To decide when to apply the one or the other method rests with the analyst's skill and experience. Practical medicine is, and has always been an art, and the same is true of practical analysis. True art is creation, and creation is beyond all theories. That is why I say to any beginner: Learn your theories as well as you can, but put them aside when you touch the miracle of the living soul. Not theories, but your own creative individuality alone must decide. ~Carl Jung, Contributions to Analytical Psychology, Page 361

Tuesday, September 13, 2016

Mourning and Adaptation

Mourning and Adaptation

George H. Pollock

Freud advanced two Principles of Mental Functioning: One based on the pleasure-pain principle. Actions are driven by the function that the external object can perform for the individual, for the discharge of tensions and excitements. The other is for functional reasons. This is the I-It position. The other is seemed as a self-object. This is based on immediate energetic discharges. This type of ego is poorly integrated and immature. Sometimes called the pleasure ego.
The other is orientated to external reality, where there is a discharge delay, which includes the use of memory. The other is seen as distinct and different, uniquely differentiated. Morning for these two types of men will be different.
Term - Psychological lesions.
The function of mourning is to detach the survivor memories and hopes from the dead. To reduce the pain and remorse.
The hostility towards the dead-object is usually repressed as one is trying to intensify the loving feelings at the time. Freud points out that there is always a mix of the two feelings.
People recoil from anything that is painful so there is a revolt in the mind against morning, avoidance sets in. Object constancy has been disrupted.
Klein has commented on the close connection between the testing of reality in normal mourning and the early mental processes. She believed that the early mourning characteristics of the child's reaction to frustration are revived and re-experienced whenever grief occurs in later life.

The stages: Pain - Shock - Impotence -despair- Anger- Frustration. There is a sudden lose of control over inner and outer reality brought on by the sudden loss with a resulting of damming up of narcissistic libido or destrudo. Libido interest and investment is withdrawn from the object and there is a damming up in the ego. With this increase in tension, pain is experienced. This is an emergency adaptation to conserve libido (regression has occurred). The ego is being depleted. A neurous sets in.
When the libido is discharged the pain diminishes. Massive regressive immobilization can result.
Underlying the crying there is a wish for reconciliation.
Repression is the all-powerful defense. Often there is an introject that stays inside. This is what prolongs the mourning. The lost object is held onto inside.
Fantasy is used defensively in ignoring reality. There remains a 'wish'. This is a defensive short-circuiting to avoid the pain, full resolution and integration does not occur. Avoiding the pain can be an attempt to defend against feeling of nothingness and emptiness.

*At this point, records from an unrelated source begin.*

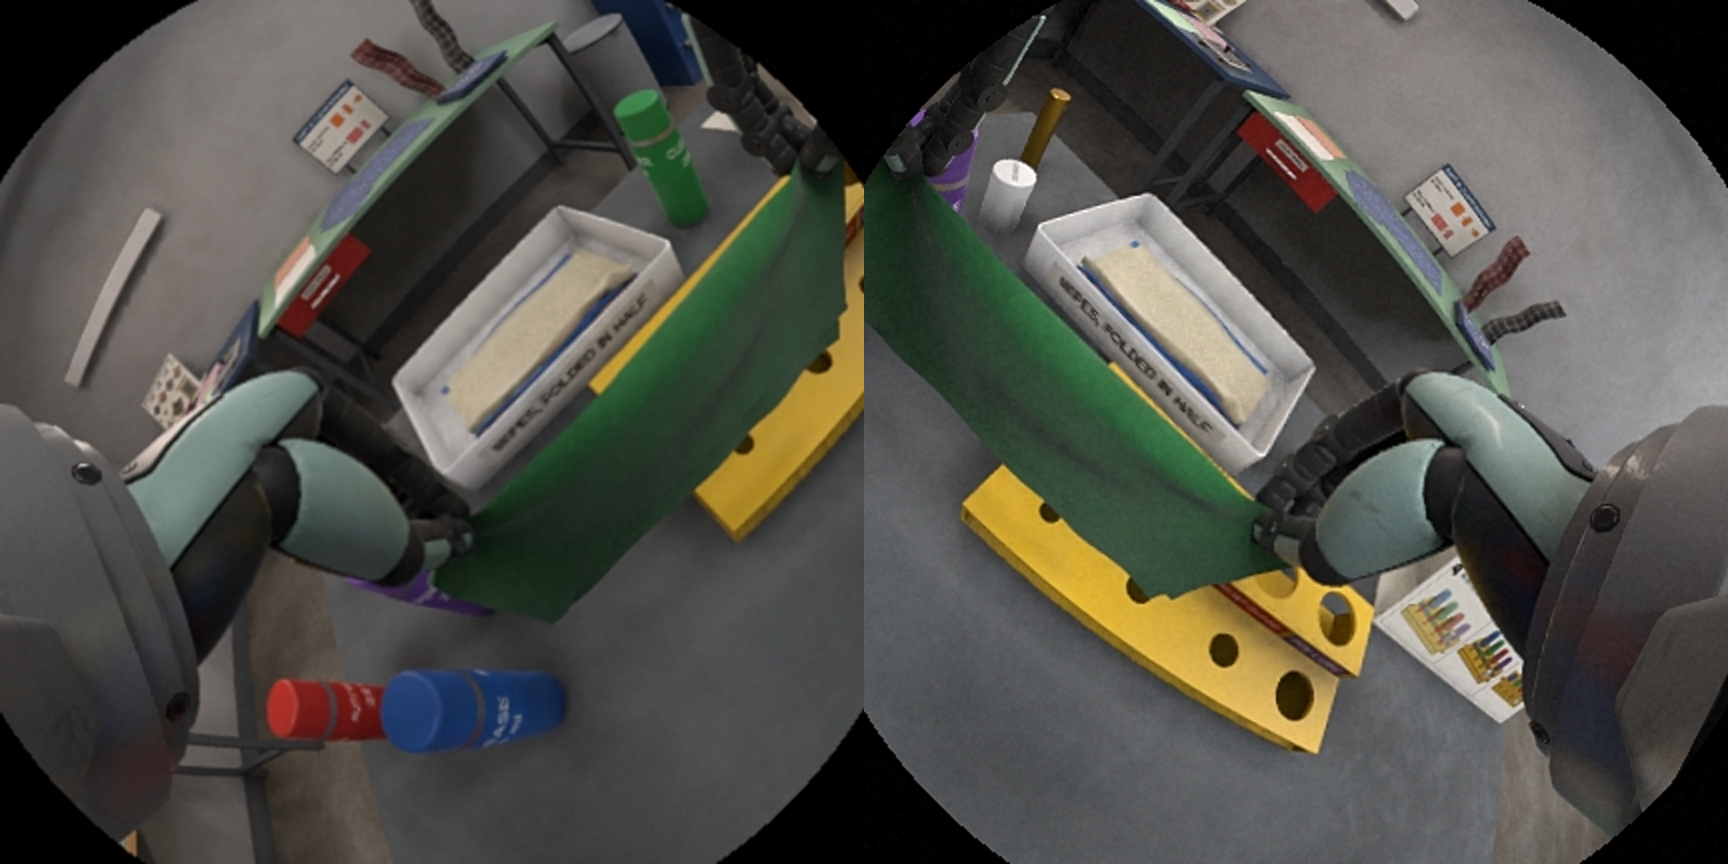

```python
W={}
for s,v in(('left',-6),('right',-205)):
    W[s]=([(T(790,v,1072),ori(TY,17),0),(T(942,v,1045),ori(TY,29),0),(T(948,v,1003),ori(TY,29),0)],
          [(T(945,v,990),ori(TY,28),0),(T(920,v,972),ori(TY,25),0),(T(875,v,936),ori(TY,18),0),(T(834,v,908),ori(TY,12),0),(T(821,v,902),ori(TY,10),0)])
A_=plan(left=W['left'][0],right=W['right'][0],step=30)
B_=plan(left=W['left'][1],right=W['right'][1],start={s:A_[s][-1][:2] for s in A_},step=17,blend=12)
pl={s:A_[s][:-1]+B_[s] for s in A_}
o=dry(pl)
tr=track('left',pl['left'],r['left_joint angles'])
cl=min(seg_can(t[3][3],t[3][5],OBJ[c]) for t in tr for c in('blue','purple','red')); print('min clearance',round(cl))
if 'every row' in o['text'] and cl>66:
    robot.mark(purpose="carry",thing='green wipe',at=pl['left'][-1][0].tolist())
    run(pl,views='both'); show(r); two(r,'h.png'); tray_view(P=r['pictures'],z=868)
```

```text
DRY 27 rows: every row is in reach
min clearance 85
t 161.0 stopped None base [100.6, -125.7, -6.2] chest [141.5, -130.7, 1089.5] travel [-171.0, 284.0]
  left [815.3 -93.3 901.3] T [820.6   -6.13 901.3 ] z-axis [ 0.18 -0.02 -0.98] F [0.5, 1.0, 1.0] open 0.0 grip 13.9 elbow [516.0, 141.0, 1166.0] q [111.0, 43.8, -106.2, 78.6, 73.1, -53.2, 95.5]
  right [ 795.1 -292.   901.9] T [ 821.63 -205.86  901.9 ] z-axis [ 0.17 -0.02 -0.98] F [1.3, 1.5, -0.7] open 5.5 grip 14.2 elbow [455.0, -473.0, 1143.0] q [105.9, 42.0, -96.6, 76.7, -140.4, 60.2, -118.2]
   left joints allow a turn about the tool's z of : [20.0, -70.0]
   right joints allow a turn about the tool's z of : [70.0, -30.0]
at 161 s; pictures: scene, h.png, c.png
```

To mourn is to come to terms with the nothingness of the Mother and hence the nothing inside the client, emptiness.
Any previous ambivalent feelings, conflicts or hostilities cause guilt and a self-punishing approach.
The integrative task becomes much more difficult with the internal structures, where the prior developmental patterns were defective or distorted.
Where there is poor differentiation between the self and the non-self, where there is poor ego integration, the hypercathected internal object (introject) may be projected and hallucinated as an external object. Hence we have what we often see in the various hallucinations of Psychotic persons, voices, etc.